Look how manfully Les tears open the door.  Almost as if he knew there’d be a “friendly” inside.  Just imagine anyone else on the other side of that door, and Les would be getting the well-deserved (and long overdue) beating of his life.  Which would be much more satisfying than anything this strip is capable of offering.

The Lifetime of a Role

Link to today’s strip.

Charles: I just realized that with Mason being on the masthead, the guy tailing Les is Mason, who is surreptitiously researching Les for his role.

Holy moley, I think that’s got to be correct.  It’s so utterly stupid (on Batiuk’s part, I hasten to add) that it has to be real.  I can just see Mason thinking (if that’s the right word) “I’ll follow Les as he drives to and from work, so I can get his driving pattern down perfect, for the movie to be real.”  (Let’s not bring up that it’s actually Cayla driving.)

Because I can just as easily see someone in the Valentine audience wrinkling his face with disgust and saying, “This movie is total garbage.  Everyone knows Les does a ‘rolling stop‘ when he drives away from the high school.  He also tends to weave leftward.  I’m leaving and I want my money back.”

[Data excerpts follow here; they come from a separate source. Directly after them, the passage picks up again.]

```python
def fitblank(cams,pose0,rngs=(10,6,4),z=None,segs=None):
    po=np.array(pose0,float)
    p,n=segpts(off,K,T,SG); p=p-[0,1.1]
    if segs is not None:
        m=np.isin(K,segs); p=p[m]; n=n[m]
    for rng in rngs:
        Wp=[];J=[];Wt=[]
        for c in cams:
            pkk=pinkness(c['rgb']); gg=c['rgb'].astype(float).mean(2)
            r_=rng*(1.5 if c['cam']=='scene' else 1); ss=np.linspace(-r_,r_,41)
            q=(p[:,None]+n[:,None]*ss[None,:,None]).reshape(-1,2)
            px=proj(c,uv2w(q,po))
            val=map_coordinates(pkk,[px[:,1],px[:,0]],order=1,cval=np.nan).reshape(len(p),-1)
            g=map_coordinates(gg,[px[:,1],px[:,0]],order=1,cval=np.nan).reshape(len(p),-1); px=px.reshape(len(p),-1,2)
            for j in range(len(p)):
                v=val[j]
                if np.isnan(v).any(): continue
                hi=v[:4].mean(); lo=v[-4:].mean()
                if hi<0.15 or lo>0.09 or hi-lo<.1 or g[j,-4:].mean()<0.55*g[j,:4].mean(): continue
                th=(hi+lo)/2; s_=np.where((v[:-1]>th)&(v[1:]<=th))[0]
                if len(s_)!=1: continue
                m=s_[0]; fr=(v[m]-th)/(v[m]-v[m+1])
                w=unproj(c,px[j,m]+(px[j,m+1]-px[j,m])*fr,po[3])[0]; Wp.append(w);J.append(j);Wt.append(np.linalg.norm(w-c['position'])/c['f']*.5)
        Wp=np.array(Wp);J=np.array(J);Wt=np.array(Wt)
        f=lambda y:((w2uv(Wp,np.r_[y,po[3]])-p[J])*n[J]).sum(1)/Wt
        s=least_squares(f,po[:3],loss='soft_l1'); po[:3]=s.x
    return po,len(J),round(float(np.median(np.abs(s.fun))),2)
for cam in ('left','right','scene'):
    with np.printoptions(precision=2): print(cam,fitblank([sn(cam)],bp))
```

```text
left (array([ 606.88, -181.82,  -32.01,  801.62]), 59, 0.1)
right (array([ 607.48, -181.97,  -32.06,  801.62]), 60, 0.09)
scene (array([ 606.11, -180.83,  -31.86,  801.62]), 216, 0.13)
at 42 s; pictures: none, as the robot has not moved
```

Because I can thirdly see Mason imagining the above scenario, and breaking out into a cold sweat.

Speaking of cold sweat, our “mysterious” driver seems to be experiencing one, despite the fact that a) he could simply go around and continue on the road, and thus allay suspicion, and b) the sight of a racing Les, arms flailing, is one of the most hilarious things this strip has shown.   Our mystery driver should be shaking with laughter.

It’s a pity that “Shoot!” in panel three is just a thought balloon, rather than an order to a guy with a shotgun sitting in the passenger seat.  That would lead to the greatest Saturday strip in the history of Funky Winkerbean.  I wouldn’t even mind the sideways comic-book tribute Sunday strip showing the funeral.